Все это, несомненно, имело место в действительности. Но даже в Гаване мои воспоминания и фантазии уже сталкивались друг с другом так же, как это происходит сейчас, смешивая и делая нечеткими сцены и лица, завлекая меня и вводя в заблуждение: что тогда произошло, что в действительности произошло, почему сегодня все совсем иначе?

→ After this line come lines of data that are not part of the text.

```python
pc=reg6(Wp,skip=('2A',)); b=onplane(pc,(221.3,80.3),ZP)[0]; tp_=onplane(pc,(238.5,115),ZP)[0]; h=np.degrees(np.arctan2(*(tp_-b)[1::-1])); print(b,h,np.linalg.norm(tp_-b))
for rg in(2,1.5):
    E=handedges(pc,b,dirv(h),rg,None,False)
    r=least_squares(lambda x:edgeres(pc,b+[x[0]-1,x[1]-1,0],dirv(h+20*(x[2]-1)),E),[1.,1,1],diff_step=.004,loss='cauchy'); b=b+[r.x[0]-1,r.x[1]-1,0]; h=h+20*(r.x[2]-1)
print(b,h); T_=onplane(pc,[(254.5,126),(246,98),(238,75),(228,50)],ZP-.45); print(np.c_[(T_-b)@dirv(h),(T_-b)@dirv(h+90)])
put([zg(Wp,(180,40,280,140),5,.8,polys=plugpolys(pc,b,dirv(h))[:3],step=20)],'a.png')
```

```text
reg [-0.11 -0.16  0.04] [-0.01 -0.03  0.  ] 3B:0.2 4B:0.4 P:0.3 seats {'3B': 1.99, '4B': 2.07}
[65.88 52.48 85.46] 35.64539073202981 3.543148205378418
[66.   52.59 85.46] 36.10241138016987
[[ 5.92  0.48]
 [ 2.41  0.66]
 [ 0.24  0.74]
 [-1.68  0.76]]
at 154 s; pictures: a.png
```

Сильвию я встретил снова лишь через два года. Сумятица 1970-х привела нас обоих в Буэнос-Айрес. Встретив меня случайно в уличном кафе, она рассказала, что на самом деле было после того, как я уехал.

К счастью, в ночь накануне переворота Сильвия осталась у подруги в богатом квартале, поэтому во время налета ее не было в лачугах. В Провиденсии люди праздновали то, что считали своим освобождением, вывесив флаги из окон. Ради Сильвии ее подруга тоже вывесила флаг, чтобы не привлекать внимание. Они молча сидели в отчаянии после того, как прозвучали последние слова Альенде: «Возможно, радио «Магеллан» заставят замолчать…», за которыми последовало сообщение о его смерти; сидели, глядя на маленький трехцветный флаг со звездами, жалко трепетавший на ветру. «Это не важно. Вы все равно услышите меня. Меня запомнят как достойного человека».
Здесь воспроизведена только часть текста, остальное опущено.